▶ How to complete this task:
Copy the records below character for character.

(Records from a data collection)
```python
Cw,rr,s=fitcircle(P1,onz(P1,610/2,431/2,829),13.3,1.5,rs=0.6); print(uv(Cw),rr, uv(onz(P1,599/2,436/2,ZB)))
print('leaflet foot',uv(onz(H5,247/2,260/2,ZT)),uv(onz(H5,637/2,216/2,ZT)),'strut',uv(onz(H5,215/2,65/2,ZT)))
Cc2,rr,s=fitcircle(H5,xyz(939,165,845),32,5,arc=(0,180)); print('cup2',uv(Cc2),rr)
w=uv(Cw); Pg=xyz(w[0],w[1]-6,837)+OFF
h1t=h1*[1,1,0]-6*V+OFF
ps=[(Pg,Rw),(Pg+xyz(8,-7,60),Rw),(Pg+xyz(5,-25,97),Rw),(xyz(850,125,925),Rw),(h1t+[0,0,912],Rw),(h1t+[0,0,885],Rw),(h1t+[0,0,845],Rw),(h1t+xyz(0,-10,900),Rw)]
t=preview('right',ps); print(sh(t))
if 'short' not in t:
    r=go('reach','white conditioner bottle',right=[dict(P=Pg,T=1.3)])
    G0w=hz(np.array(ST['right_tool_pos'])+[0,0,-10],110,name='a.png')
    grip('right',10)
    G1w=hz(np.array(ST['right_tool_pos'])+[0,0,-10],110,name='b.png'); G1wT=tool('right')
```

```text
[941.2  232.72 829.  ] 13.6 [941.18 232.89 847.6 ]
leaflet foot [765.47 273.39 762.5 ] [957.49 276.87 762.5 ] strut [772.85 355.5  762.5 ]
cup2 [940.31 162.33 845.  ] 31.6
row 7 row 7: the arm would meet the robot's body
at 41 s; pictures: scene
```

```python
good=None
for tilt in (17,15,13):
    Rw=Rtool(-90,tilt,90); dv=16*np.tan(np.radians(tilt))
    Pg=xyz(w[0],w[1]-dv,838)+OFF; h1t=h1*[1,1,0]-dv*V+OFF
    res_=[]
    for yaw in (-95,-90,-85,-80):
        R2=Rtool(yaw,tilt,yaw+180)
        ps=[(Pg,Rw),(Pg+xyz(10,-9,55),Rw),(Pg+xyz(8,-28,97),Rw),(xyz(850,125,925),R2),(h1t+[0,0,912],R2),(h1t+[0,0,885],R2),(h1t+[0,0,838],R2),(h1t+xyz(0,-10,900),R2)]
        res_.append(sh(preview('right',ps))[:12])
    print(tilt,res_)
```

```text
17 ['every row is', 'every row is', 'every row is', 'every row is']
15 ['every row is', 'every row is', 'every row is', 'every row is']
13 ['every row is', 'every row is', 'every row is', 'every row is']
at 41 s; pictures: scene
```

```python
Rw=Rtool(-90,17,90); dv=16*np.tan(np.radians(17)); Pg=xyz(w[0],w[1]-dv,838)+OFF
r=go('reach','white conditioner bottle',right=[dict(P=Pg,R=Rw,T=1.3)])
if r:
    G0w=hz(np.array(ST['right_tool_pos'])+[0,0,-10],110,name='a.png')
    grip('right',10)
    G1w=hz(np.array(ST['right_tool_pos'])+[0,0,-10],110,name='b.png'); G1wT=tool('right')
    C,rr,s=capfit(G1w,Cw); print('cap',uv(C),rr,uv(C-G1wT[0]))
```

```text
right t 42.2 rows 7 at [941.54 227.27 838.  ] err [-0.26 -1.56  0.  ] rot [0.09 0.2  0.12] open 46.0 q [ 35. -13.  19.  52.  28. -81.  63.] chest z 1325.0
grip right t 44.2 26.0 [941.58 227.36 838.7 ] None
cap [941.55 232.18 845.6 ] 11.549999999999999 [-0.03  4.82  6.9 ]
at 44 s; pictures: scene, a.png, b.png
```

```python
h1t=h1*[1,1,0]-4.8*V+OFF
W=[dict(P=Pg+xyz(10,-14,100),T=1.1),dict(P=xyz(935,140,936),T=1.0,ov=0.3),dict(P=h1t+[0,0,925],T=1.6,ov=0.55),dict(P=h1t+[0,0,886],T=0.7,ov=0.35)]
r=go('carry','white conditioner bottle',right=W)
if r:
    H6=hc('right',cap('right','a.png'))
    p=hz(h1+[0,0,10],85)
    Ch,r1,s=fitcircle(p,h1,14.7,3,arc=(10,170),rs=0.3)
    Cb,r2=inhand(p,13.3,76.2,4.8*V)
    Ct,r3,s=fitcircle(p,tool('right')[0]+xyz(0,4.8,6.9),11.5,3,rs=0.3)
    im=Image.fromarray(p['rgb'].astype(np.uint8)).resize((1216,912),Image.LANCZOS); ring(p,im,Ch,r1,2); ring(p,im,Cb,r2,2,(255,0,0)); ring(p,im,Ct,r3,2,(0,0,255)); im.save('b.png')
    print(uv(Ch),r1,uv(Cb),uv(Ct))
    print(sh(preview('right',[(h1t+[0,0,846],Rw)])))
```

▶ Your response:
```python
Cw,rr,s=fitcircle(P1,onz(P1,610/2,431/2,829),13.3,1.5,rs=0.6); print(uv(Cw),rr, uv(onz(P1,599/2,436/2,ZB)))
print('leaflet foot',uv(onz(H5,247/2,260/2,ZT)),uv(onz(H5,637/2,216/2,ZT)),'strut',uv(onz(H5,215/2,65/2,ZT)))
Cc2,rr,s=fitcircle(H5,xyz(939,165,845),32,5,arc=(0,180)); print('cup2',uv(Cc2),rr)
w=uv(Cw); Pg=xyz(w[0],w[1]-6,837)+OFF
h1t=h1*[1,1,0]-6*V+OFF
ps=[(Pg,Rw),(Pg+xyz(8,-7,60),Rw),(Pg+xyz(5,-25,97),Rw),(xyz(850,125,925),Rw),(h1t+[0,0,912],Rw),(h1t+[0,0,885],Rw),(h1t+[0,0,845],Rw),(h1t+xyz(0,-10,900),Rw)]
t=preview('right',ps); print(sh(t))
if 'short' not in t:
    r=go('reach','white conditioner bottle',right=[dict(P=Pg,T=1.3)])
    G0w=hz(np.array(ST['right_tool_pos'])+[0,0,-10],110,name='a.png')
    grip('right',10)
    G1w=hz(np.array(ST['right_tool_pos'])+[0,0,-10],110,name='b.png'); G1wT=tool('right')
```

```text
[941.2  232.72 829.  ] 13.6 [941.18 232.89 847.6 ]
leaflet foot [765.47 273.39 762.5 ] [957.49 276.87 762.5 ] strut [772.85 355.5  762.5 ]
cup2 [940.31 162.33 845.  ] 31.6
row 7 row 7: the arm would meet the robot's body
at 41 s; pictures: scene
```

```python
good=None
for tilt in (17,15,13):
    Rw=Rtool(-90,tilt,90); dv=16*np.tan(np.radians(tilt))
    Pg=xyz(w[0],w[1]-dv,838)+OFF; h1t=h1*[1,1,0]-dv*V+OFF
    res_=[]
    for yaw in (-95,-90,-85,-80):
        R2=Rtool(yaw,tilt,yaw+180)
        ps=[(Pg,Rw),(Pg+xyz(10,-9,55),Rw),(Pg+xyz(8,-28,97),Rw),(xyz(850,125,925),R2),(h1t+[0,0,912],R2),(h1t+[0,0,885],R2),(h1t+[0,0,838],R2),(h1t+xyz(0,-10,900),R2)]
        res_.append(sh(preview('right',ps))[:12])
    print(tilt,res_)
```

```text
17 ['every row is', 'every row is', 'every row is', 'every row is']
15 ['every row is', 'every row is', 'every row is', 'every row is']
13 ['every row is', 'every row is', 'every row is', 'every row is']
at 41 s; pictures: scene
```

```python
Rw=Rtool(-90,17,90); dv=16*np.tan(np.radians(17)); Pg=xyz(w[0],w[1]-dv,838)+OFF
r=go('reach','white conditioner bottle',right=[dict(P=Pg,R=Rw,T=1.3)])
if r:
    G0w=hz(np.array(ST['right_tool_pos'])+[0,0,-10],110,name='a.png')
    grip('right',10)
    G1w=hz(np.array(ST['right_tool_pos'])+[0,0,-10],110,name='b.png'); G1wT=tool('right')
    C,rr,s=capfit(G1w,Cw); print('cap',uv(C),rr,uv(C-G1wT[0]))
```

```text
right t 42.2 rows 7 at [941.54 227.27 838.  ] err [-0.26 -1.56  0.  ] rot [0.09 0.2  0.12] open 46.0 q [ 35. -13.  19.  52.  28. -81.  63.] chest z 1325.0
grip right t 44.2 26.0 [941.58 227.36 838.7 ] None
cap [941.55 232.18 845.6 ] 11.549999999999999 [-0.03  4.82  6.9 ]
at 44 s; pictures: scene, a.png, b.png
```

```python
h1t=h1*[1,1,0]-4.8*V+OFF
W=[dict(P=Pg+xyz(10,-14,100),T=1.1),dict(P=xyz(935,140,936),T=1.0,ov=0.3),dict(P=h1t+[0,0,925],T=1.6,ov=0.55),dict(P=h1t+[0,0,886],T=0.7,ov=0.35)]
r=go('carry','white conditioner bottle',right=W)
if r:
    H6=hc('right',cap('right','a.png'))
    p=hz(h1+[0,0,10],85)
    Ch,r1,s=fitcircle(p,h1,14.7,3,arc=(10,170),rs=0.3)
    Cb,r2=inhand(p,13.3,76.2,4.8*V)
    Ct,r3,s=fitcircle(p,tool('right')[0]+xyz(0,4.8,6.9),11.5,3,rs=0.3)
    im=Image.fromarray(p['rgb'].astype(np.uint8)).resize((1216,912),Image.LANCZOS); ring(p,im,Ch,r1,2); ring(p,im,Cb,r2,2,(255,0,0)); ring(p,im,Ct,r3,2,(0,0,255)); im.save('b.png')
    print(uv(Ch),r1,uv(Cb),uv(Ct))
    print(sh(preview('right',[(h1t+[0,0,846],Rw)])))
```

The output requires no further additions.